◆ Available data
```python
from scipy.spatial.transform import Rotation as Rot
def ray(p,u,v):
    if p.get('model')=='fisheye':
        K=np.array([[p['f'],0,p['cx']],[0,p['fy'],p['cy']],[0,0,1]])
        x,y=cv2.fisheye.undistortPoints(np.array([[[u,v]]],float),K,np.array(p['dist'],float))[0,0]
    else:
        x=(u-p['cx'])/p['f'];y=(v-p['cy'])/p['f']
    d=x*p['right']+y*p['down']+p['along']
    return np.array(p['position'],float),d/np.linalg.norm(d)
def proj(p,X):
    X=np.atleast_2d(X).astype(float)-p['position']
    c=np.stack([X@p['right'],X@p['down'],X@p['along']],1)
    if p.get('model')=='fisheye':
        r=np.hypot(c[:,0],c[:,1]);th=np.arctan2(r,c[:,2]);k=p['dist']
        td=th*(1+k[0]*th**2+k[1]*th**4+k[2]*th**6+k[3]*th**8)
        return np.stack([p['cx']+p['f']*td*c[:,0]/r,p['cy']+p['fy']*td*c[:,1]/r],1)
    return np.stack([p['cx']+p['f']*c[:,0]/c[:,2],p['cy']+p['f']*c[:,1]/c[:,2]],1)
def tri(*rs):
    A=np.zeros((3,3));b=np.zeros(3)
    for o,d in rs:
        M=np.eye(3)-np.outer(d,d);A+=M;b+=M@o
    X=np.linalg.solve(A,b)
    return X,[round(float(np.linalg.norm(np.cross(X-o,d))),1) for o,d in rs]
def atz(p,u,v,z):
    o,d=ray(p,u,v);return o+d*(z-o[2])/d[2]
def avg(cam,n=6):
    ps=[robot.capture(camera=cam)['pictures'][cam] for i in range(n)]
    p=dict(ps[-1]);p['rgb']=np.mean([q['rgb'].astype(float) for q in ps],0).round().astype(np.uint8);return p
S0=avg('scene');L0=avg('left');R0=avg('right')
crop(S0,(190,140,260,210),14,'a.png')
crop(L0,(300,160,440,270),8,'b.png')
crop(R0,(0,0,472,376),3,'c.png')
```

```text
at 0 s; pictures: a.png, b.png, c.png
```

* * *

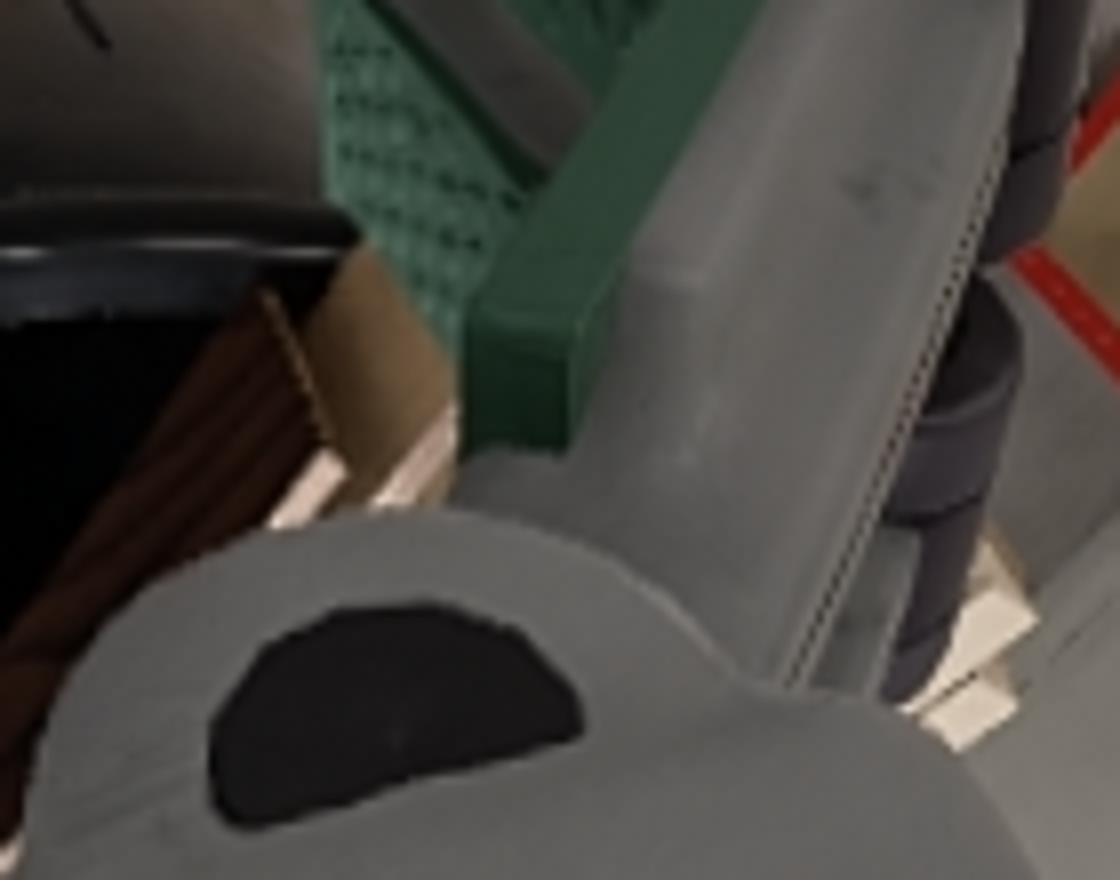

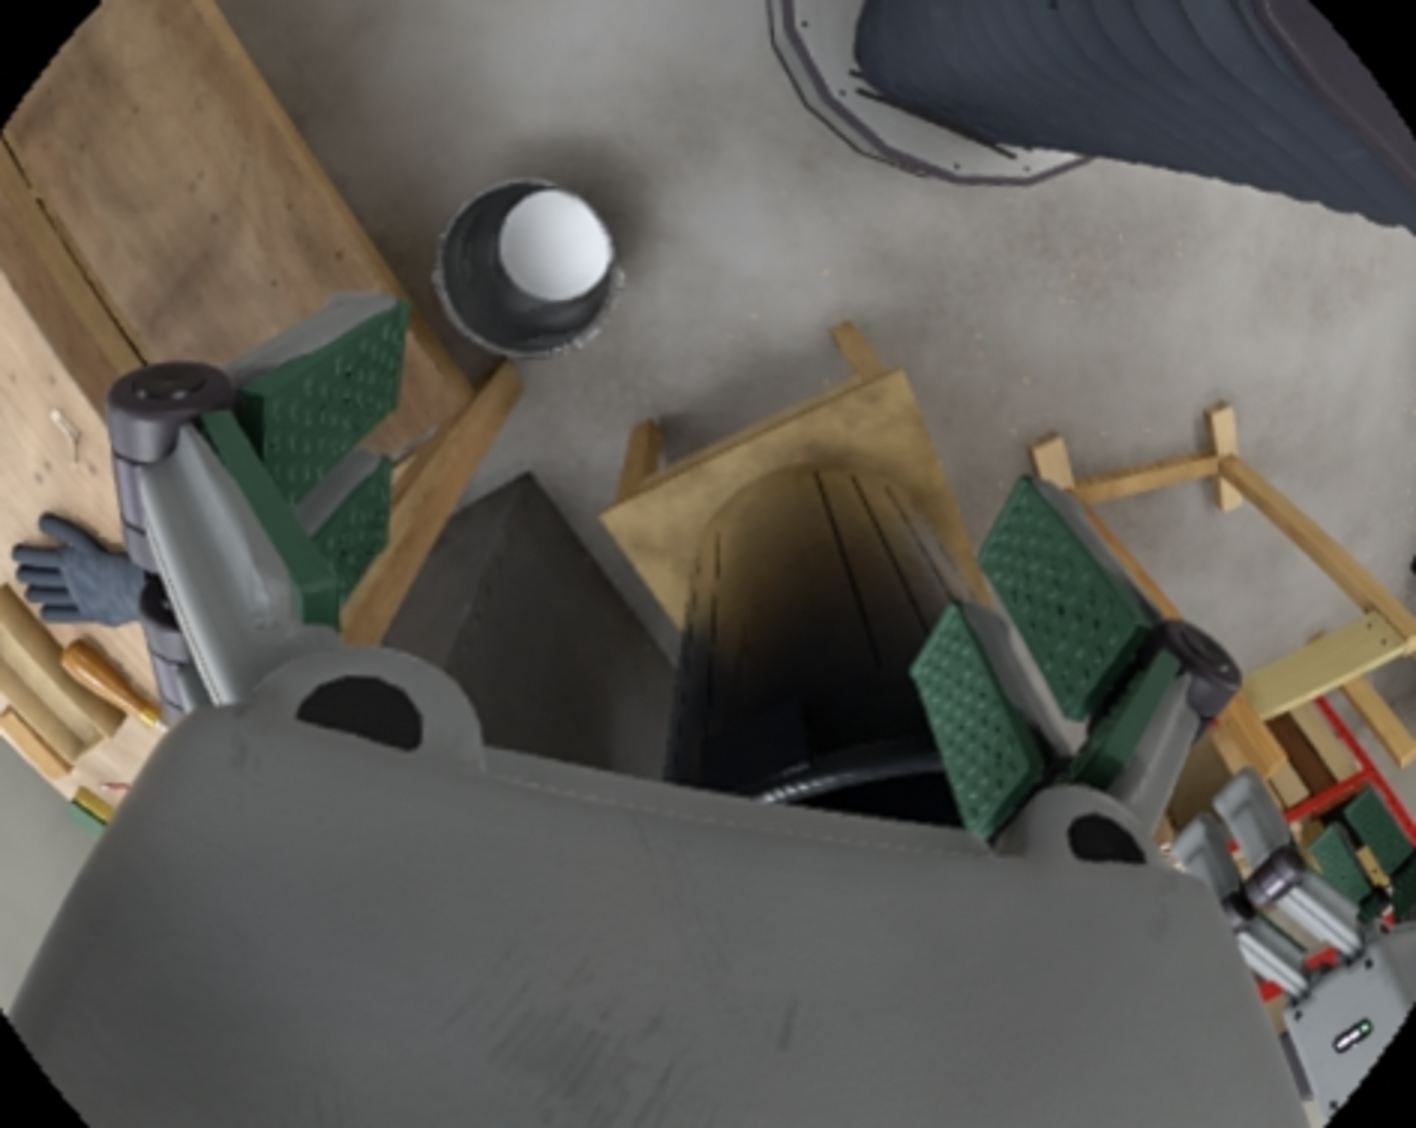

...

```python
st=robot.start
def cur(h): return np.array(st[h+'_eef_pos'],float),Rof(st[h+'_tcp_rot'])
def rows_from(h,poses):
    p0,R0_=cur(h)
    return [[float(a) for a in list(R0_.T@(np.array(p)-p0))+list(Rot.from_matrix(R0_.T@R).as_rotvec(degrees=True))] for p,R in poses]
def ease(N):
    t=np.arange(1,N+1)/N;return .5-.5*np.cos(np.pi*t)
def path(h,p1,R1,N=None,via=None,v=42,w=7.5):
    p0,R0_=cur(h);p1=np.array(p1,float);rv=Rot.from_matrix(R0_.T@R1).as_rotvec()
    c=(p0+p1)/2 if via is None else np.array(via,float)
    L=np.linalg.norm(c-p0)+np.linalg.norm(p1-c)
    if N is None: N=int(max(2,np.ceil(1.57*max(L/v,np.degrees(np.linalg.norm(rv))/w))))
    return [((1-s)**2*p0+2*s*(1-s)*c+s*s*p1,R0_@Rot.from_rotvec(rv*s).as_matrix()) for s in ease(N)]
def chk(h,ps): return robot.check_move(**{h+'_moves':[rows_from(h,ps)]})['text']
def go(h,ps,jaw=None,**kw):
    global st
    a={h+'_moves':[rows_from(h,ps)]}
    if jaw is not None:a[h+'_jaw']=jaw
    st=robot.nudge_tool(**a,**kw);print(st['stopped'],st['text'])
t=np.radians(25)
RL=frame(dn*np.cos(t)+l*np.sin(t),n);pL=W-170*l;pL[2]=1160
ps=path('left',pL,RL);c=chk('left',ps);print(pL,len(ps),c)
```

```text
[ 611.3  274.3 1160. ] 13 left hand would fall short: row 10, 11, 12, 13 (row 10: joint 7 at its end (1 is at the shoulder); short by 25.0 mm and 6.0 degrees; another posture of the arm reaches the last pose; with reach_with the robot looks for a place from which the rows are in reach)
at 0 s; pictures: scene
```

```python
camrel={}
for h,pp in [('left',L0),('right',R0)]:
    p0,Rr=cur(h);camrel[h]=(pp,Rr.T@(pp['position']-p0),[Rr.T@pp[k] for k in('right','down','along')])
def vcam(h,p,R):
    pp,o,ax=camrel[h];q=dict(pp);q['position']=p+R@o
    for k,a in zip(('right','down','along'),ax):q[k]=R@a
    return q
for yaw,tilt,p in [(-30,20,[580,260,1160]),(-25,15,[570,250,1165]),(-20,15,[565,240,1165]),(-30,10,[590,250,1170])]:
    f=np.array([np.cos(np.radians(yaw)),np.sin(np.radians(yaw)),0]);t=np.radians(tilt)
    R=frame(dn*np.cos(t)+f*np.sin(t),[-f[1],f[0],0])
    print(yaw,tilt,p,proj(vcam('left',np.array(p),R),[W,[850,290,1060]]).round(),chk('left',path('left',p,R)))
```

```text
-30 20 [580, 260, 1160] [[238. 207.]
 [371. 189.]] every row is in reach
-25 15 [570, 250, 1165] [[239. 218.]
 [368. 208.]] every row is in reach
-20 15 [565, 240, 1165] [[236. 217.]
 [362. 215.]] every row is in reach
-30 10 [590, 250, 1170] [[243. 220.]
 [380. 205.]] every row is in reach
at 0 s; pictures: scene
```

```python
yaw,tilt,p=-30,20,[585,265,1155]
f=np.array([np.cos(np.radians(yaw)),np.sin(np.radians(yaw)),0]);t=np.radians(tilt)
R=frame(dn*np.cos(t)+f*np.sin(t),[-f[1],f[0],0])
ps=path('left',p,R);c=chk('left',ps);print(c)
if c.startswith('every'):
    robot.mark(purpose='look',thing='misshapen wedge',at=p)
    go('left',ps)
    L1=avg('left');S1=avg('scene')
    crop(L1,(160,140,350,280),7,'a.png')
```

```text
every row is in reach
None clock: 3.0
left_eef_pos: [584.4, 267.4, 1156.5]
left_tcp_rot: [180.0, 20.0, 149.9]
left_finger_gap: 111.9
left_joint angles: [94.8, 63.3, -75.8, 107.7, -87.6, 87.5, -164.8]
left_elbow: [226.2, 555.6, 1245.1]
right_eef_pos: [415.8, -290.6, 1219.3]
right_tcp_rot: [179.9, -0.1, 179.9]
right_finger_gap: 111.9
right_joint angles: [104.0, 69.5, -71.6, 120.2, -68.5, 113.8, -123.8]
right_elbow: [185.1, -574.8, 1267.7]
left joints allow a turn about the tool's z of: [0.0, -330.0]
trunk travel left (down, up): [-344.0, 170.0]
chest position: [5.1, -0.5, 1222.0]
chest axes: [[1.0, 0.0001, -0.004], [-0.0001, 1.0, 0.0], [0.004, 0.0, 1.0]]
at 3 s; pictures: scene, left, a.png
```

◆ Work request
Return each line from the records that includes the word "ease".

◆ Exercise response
def ease(N):
    return [((1-s)**2*p0+2*s*(1-s)*c+s*s*p1,R0_@Rot.from_rotvec(rv*s).as_matrix()) for s in ease(N)]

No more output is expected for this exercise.